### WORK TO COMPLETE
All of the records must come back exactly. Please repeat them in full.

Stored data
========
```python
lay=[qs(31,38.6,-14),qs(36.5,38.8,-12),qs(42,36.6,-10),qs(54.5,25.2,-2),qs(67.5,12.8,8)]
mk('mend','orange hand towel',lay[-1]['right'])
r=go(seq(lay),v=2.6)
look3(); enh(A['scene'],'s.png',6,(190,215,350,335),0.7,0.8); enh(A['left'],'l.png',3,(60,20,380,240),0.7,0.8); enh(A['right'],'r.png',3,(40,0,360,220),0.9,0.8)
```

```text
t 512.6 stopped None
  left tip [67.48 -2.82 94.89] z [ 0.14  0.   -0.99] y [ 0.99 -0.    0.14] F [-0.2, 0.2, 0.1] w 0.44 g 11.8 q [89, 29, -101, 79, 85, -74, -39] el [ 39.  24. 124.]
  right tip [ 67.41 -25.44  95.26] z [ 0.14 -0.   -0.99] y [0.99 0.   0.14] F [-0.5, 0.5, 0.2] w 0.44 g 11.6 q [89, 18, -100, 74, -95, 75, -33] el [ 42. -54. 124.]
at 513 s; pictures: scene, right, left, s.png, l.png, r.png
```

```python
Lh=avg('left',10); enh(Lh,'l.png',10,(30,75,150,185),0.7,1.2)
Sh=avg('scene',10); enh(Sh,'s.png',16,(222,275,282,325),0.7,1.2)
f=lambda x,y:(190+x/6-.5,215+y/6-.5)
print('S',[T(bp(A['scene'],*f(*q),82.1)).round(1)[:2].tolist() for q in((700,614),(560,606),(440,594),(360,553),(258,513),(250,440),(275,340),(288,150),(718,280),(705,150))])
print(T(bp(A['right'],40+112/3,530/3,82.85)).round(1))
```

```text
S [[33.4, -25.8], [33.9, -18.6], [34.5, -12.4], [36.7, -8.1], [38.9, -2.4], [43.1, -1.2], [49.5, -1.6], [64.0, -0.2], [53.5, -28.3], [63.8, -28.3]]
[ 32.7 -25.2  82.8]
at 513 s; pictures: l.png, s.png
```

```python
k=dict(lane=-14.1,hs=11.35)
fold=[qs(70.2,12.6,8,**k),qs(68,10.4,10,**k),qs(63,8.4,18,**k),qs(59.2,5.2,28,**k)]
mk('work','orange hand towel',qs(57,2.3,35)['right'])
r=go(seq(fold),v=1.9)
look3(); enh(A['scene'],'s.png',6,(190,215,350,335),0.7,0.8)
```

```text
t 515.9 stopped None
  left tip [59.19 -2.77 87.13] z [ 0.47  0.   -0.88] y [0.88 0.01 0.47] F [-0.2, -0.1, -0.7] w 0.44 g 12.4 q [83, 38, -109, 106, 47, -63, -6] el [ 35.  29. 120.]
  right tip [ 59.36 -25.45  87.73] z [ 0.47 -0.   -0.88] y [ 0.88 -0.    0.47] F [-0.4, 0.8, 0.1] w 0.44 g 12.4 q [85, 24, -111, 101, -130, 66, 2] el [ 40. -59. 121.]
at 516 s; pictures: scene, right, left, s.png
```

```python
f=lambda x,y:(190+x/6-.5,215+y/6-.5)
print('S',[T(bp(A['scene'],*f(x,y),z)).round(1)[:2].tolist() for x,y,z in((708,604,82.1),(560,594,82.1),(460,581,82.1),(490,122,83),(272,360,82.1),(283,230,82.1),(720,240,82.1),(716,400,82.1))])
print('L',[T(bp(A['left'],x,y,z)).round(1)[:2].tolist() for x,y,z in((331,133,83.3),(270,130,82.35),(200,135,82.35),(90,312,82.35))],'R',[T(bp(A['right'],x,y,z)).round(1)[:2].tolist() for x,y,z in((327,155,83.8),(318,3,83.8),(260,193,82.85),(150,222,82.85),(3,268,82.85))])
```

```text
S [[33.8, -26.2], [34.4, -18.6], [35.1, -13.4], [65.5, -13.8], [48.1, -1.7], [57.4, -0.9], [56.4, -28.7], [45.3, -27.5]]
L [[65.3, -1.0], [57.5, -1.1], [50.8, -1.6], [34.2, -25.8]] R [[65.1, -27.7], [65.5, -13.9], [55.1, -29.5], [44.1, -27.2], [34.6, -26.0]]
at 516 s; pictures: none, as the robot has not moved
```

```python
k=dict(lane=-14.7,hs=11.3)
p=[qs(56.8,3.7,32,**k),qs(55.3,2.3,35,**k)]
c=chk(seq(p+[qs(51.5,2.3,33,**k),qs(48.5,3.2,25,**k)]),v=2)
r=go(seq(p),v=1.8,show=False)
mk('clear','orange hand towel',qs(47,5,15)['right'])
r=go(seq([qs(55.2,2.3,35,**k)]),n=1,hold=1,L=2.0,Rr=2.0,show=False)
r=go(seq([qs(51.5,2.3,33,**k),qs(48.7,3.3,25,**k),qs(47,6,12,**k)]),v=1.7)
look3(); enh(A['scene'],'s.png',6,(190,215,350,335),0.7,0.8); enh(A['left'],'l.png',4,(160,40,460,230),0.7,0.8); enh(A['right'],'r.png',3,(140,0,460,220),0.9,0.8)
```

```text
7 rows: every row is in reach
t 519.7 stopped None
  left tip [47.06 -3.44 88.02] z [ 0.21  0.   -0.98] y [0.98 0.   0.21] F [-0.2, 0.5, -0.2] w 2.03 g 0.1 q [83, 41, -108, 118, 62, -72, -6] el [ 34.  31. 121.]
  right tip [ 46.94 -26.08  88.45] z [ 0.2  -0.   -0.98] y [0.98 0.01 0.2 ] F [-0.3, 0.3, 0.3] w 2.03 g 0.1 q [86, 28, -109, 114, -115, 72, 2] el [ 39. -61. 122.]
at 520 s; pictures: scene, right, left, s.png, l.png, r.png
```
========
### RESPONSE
```python
lay=[qs(31,38.6,-14),qs(36.5,38.8,-12),qs(42,36.6,-10),qs(54.5,25.2,-2),qs(67.5,12.8,8)]
mk('mend','orange hand towel',lay[-1]['right'])
r=go(seq(lay),v=2.6)
look3(); enh(A['scene'],'s.png',6,(190,215,350,335),0.7,0.8); enh(A['left'],'l.png',3,(60,20,380,240),0.7,0.8); enh(A['right'],'r.png',3,(40,0,360,220),0.9,0.8)
```

```text
t 512.6 stopped None
  left tip [67.48 -2.82 94.89] z [ 0.14  0.   -0.99] y [ 0.99 -0.    0.14] F [-0.2, 0.2, 0.1] w 0.44 g 11.8 q [89, 29, -101, 79, 85, -74, -39] el [ 39.  24. 124.]
  right tip [ 67.41 -25.44  95.26] z [ 0.14 -0.   -0.99] y [0.99 0.   0.14] F [-0.5, 0.5, 0.2] w 0.44 g 11.6 q [89, 18, -100, 74, -95, 75, -33] el [ 42. -54. 124.]
at 513 s; pictures: scene, right, left, s.png, l.png, r.png
```

```python
Lh=avg('left',10); enh(Lh,'l.png',10,(30,75,150,185),0.7,1.2)
Sh=avg('scene',10); enh(Sh,'s.png',16,(222,275,282,325),0.7,1.2)
f=lambda x,y:(190+x/6-.5,215+y/6-.5)
print('S',[T(bp(A['scene'],*f(*q),82.1)).round(1)[:2].tolist() for q in((700,614),(560,606),(440,594),(360,553),(258,513),(250,440),(275,340),(288,150),(718,280),(705,150))])
print(T(bp(A['right'],40+112/3,530/3,82.85)).round(1))
```

```text
S [[33.4, -25.8], [33.9, -18.6], [34.5, -12.4], [36.7, -8.1], [38.9, -2.4], [43.1, -1.2], [49.5, -1.6], [64.0, -0.2], [53.5, -28.3], [63.8, -28.3]]
[ 32.7 -25.2  82.8]
at 513 s; pictures: l.png, s.png
```

```python
k=dict(lane=-14.1,hs=11.35)
fold=[qs(70.2,12.6,8,**k),qs(68,10.4,10,**k),qs(63,8.4,18,**k),qs(59.2,5.2,28,**k)]
mk('work','orange hand towel',qs(57,2.3,35)['right'])
r=go(seq(fold),v=1.9)
look3(); enh(A['scene'],'s.png',6,(190,215,350,335),0.7,0.8)
```

```text
t 515.9 stopped None
  left tip [59.19 -2.77 87.13] z [ 0.47  0.   -0.88] y [0.88 0.01 0.47] F [-0.2, -0.1, -0.7] w 0.44 g 12.4 q [83, 38, -109, 106, 47, -63, -6] el [ 35.  29. 120.]
  right tip [ 59.36 -25.45  87.73] z [ 0.47 -0.   -0.88] y [ 0.88 -0.    0.47] F [-0.4, 0.8, 0.1] w 0.44 g 12.4 q [85, 24, -111, 101, -130, 66, 2] el [ 40. -59. 121.]
at 516 s; pictures: scene, right, left, s.png
```

```python
f=lambda x,y:(190+x/6-.5,215+y/6-.5)
print('S',[T(bp(A['scene'],*f(x,y),z)).round(1)[:2].tolist() for x,y,z in((708,604,82.1),(560,594,82.1),(460,581,82.1),(490,122,83),(272,360,82.1),(283,230,82.1),(720,240,82.1),(716,400,82.1))])
print('L',[T(bp(A['left'],x,y,z)).round(1)[:2].tolist() for x,y,z in((331,133,83.3),(270,130,82.35),(200,135,82.35),(90,312,82.35))],'R',[T(bp(A['right'],x,y,z)).round(1)[:2].tolist() for x,y,z in((327,155,83.8),(318,3,83.8),(260,193,82.85),(150,222,82.85),(3,268,82.85))])
```

```text
S [[33.8, -26.2], [34.4, -18.6], [35.1, -13.4], [65.5, -13.8], [48.1, -1.7], [57.4, -0.9], [56.4, -28.7], [45.3, -27.5]]
L [[65.3, -1.0], [57.5, -1.1], [50.8, -1.6], [34.2, -25.8]] R [[65.1, -27.7], [65.5, -13.9], [55.1, -29.5], [44.1, -27.2], [34.6, -26.0]]
at 516 s; pictures: none, as the robot has not moved
```

```python
k=dict(lane=-14.7,hs=11.3)
p=[qs(56.8,3.7,32,**k),qs(55.3,2.3,35,**k)]
c=chk(seq(p+[qs(51.5,2.3,33,**k),qs(48.5,3.2,25,**k)]),v=2)
r=go(seq(p),v=1.8,show=False)
mk('clear','orange hand towel',qs(47,5,15)['right'])
r=go(seq([qs(55.2,2.3,35,**k)]),n=1,hold=1,L=2.0,Rr=2.0,show=False)
r=go(seq([qs(51.5,2.3,33,**k),qs(48.7,3.3,25,**k),qs(47,6,12,**k)]),v=1.7)
look3(); enh(A['scene'],'s.png',6,(190,215,350,335),0.7,0.8); enh(A['left'],'l.png',4,(160,40,460,230),0.7,0.8); enh(A['right'],'r.png',3,(140,0,460,220),0.9,0.8)
```

```text
7 rows: every row is in reach
t 519.7 stopped None
  left tip [47.06 -3.44 88.02] z [ 0.21  0.   -0.98] y [0.98 0.   0.21] F [-0.2, 0.5, -0.2] w 2.03 g 0.1 q [83, 41, -108, 118, 62, -72, -6] el [ 34.  31. 121.]
  right tip [ 46.94 -26.08  88.45] z [ 0.2  -0.   -0.98] y [0.98 0.01 0.2 ] F [-0.3, 0.3, 0.3] w 2.03 g 0.1 q [86, 28, -109, 114, -115, 72, 2] el [ 39. -61. 122.]
at 520 s; pictures: scene, right, left, s.png, l.png, r.png
```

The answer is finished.